Ruben Guthrie is savage in its representation of the dangerous permissiveness of Australia’s drinking culture. Shot like the ads its protagonist creates, alcohol is truly at the forefront of the frame, with barely a scene passing without a character shown, drink in hand. Based on Cowell’s own experiences with his friends’ reactions to his attempts at sobriety, Cowell overplays these moments to sustain the struggle between Ruben and his surrounds. It may not be subtle, but it is effective.
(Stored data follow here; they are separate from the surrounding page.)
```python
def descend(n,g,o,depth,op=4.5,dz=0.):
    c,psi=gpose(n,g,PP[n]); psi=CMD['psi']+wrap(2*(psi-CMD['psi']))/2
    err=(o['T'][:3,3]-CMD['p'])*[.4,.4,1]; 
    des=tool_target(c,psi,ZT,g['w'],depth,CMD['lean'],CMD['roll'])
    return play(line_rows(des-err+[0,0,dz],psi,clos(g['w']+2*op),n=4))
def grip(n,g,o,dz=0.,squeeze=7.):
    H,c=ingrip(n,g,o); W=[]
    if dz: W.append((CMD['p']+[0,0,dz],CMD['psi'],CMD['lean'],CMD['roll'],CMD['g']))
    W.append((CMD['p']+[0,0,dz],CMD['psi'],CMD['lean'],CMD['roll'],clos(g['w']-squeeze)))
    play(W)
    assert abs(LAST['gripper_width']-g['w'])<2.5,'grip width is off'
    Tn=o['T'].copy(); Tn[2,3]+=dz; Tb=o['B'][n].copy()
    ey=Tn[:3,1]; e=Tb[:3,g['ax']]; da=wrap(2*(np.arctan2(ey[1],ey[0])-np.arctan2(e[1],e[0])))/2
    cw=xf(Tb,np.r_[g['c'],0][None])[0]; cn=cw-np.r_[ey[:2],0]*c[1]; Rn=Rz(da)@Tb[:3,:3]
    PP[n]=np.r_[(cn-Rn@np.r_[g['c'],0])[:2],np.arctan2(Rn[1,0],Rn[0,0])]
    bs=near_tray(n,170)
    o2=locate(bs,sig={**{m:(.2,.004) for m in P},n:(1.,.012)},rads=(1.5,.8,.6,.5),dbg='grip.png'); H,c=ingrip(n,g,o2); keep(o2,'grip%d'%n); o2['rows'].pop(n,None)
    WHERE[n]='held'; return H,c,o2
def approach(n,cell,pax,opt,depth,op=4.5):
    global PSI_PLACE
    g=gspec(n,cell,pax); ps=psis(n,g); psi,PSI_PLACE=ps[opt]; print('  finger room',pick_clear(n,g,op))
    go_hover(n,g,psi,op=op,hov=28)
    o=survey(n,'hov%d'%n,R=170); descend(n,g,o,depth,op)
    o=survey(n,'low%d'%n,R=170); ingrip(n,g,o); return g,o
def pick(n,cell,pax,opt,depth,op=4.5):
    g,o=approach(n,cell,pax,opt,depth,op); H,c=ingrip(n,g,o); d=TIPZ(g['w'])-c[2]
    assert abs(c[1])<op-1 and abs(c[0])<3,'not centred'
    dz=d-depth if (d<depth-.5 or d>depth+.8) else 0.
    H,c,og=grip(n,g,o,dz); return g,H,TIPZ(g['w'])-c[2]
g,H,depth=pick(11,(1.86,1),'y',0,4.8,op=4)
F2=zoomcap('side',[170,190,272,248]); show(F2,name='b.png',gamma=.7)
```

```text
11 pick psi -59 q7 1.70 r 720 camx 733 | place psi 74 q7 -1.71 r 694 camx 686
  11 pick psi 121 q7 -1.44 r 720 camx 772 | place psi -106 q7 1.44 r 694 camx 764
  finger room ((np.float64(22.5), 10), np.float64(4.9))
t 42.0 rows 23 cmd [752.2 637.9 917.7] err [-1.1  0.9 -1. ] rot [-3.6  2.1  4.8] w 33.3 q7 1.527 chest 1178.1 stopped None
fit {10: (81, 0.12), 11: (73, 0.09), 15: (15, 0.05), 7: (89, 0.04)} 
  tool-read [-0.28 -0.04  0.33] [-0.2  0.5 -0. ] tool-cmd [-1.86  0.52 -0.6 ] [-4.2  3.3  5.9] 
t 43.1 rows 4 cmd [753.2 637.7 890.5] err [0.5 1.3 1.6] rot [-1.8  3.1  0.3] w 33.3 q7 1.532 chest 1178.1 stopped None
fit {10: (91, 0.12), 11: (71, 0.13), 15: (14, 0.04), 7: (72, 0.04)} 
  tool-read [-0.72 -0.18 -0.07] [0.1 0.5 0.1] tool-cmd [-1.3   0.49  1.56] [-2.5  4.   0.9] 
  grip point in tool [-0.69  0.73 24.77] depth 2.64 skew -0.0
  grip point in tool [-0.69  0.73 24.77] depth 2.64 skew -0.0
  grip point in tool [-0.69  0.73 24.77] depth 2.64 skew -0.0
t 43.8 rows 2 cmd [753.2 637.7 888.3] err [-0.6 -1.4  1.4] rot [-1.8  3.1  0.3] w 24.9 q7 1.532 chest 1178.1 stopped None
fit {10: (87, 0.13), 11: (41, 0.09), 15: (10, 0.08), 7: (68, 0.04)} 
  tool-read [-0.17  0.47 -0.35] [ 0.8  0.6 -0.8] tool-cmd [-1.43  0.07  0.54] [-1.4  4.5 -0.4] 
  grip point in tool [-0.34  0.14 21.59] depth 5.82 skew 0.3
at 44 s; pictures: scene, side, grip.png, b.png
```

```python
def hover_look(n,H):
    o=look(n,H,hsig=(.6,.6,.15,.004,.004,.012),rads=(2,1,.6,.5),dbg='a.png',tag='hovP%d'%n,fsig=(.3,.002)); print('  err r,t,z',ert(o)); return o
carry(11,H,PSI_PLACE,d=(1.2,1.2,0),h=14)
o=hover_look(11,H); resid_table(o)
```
We find creative director and ad-man extraordinaire Ruben Guthrie (Patrick Brammall) at the top of his game, having just won the award for Best Ad for the fourth year running. A misjudged drunken leap into his pool from his roof lands him with a broken arm and a challenge from his Czech model girlfriend, Zoya (Abbey Lee), who says that she will take him back if he can stay sober for one year. But Ruben lives in a world that oozes alcohol from every pore, from his extensive home bar to his barely-functioning alcoholic father (Jack Thompson), who has left his mother (Robyn Nevin) for his kitchenhand (Elly Oh); his enabling boss Ray (Jeremy Sims) who needs Ruben on the sauce to do his job, and his best friend Damien (Alex Dimitriades) who returns from a failed stint in New York, duty free alcohol in tow. At times it is hard to believe that Ruben’s friends and family can be so determined to enable him, with Jack Thompson’s requests to just “have a drink with my bloody son” feeling particularly forced.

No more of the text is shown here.